Lower Petawawa River

Low Water Guide to the Rapids and Portages

The Lower Petawawa River in the summer or fall, when the water is low, is a great river for anyone with a little bit of whitewater experience. It is of course also a great river for anyone with a lot of white water experience. It’s a beautiful river, with varied terrain and fun rapids for every skill level. It is a particularly good option for those who have taken a whitewater paddling course, or have done a little bit of whitewater paddling, and would like to try out a first whitewater trip. It can be paddled in a few days, and all of the rapids have clearly marked portages around them, so any rapids which you feel are beyond your skill level can be portaged. The only caveat to that statement is that although there are portages around the last two rapids, Schooner Rapids and Five Mile Rapids, it isn’t reasonable to think you can portage them. It would add more than seven kilometres of portaging to the end of your trip, as you carried your canoe around largely flat water or simple swifts. It would be far to tempting to run them. So if you don’t have the skills to run some basic rapids you shouldn’t be paddling this river.

Good judgment is also essential. I have been on several trips on this river where I’ve had to assist people who had gotten themselves into trouble. In one case a father and son had paddled up from the lakes at the bottom of the river, and portaged and paddled up the river a bit so that they could run down some of the easy rapids at the end of Five Mile Rapids. They had no experience with whitewater, but the rapids do appear extremely easy. They ended up getting turned sideways and wrapping their canoe around a rock. When we came by they had managed to get their gear out of the canoe and were sitting on the side of the river at the bottom of the rapids hoping someone would come along.
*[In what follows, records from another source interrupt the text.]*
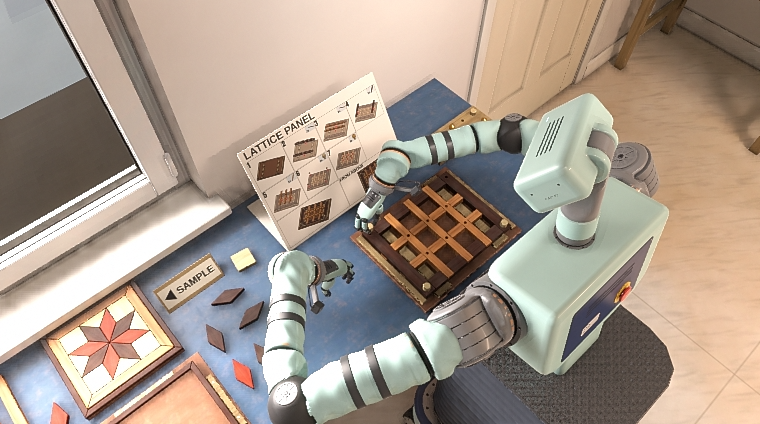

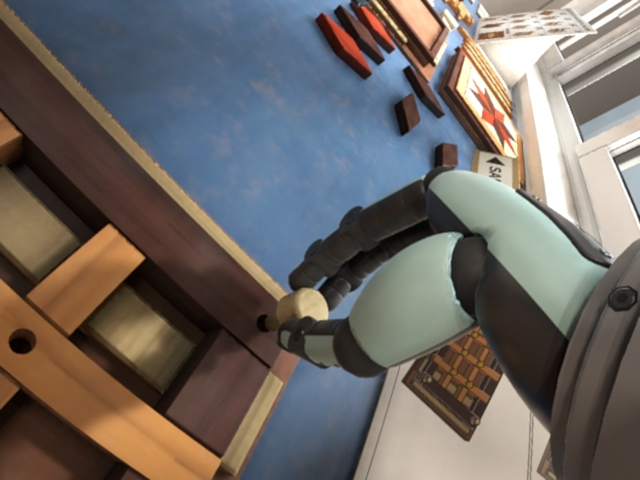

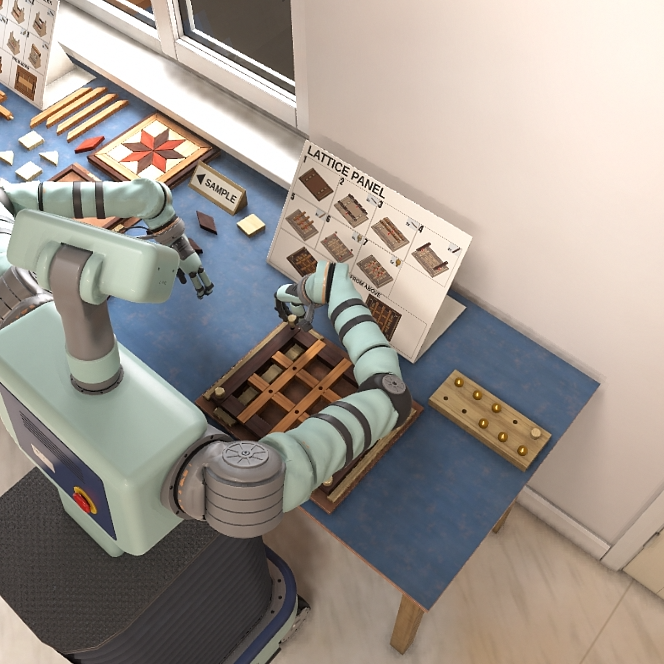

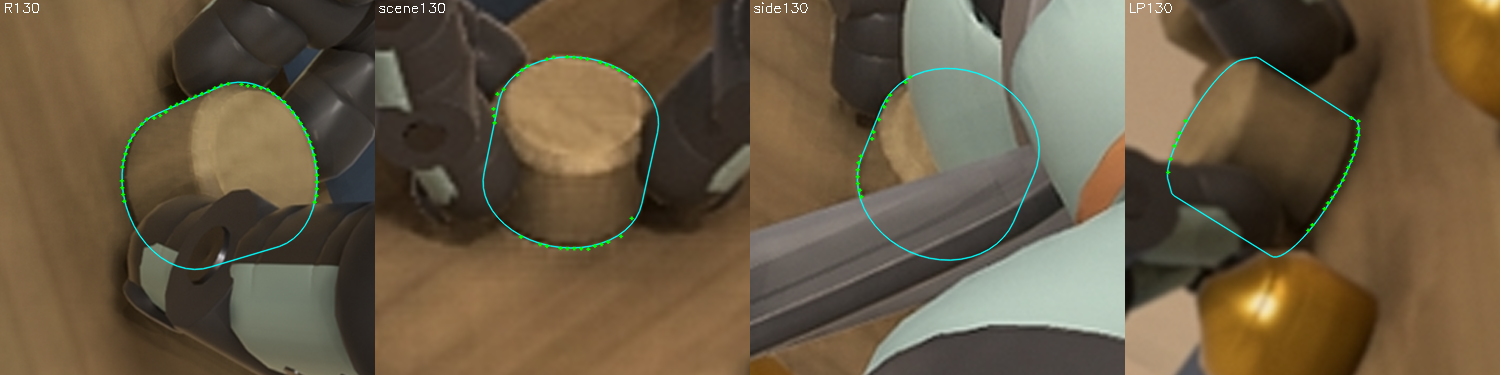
Fortunately for them we were paddling our extremely high capacity tripping canoe and were able to sit them both in the middle and pile their gear on ours and paddle them out to their vehicle.

In another instance, at the other end of the spectrum, we had just stopped at the start of the portage around Rollway Rapids, the most challenging rapids on the Lower Petawawa River, when a group of four or five canoes came paddling past. They were mostly just young kids in their mid-teens, and we later discovered that they were a guided group from one of the camps. In an act of sheer idiocy, they paddled straight past the portage and into the rapids. This was intentional. It isn’t like Rollway Rapids sneaks up on you. They planned to run them. Every canoe dumped in the first hundred metres or so. A couple of kids were forced to bump their way to the bottom of the rapid, but most got out towards the top of the rapid on the far shore. One of the guides, a young guy himself, had injured his leg, but otherwise they were extremely lucky that no one was seriously hurt. Gear was everywhere. We paddled across the river and ferried people over to the portage, and they had a radio which they used to call for help to get taken out.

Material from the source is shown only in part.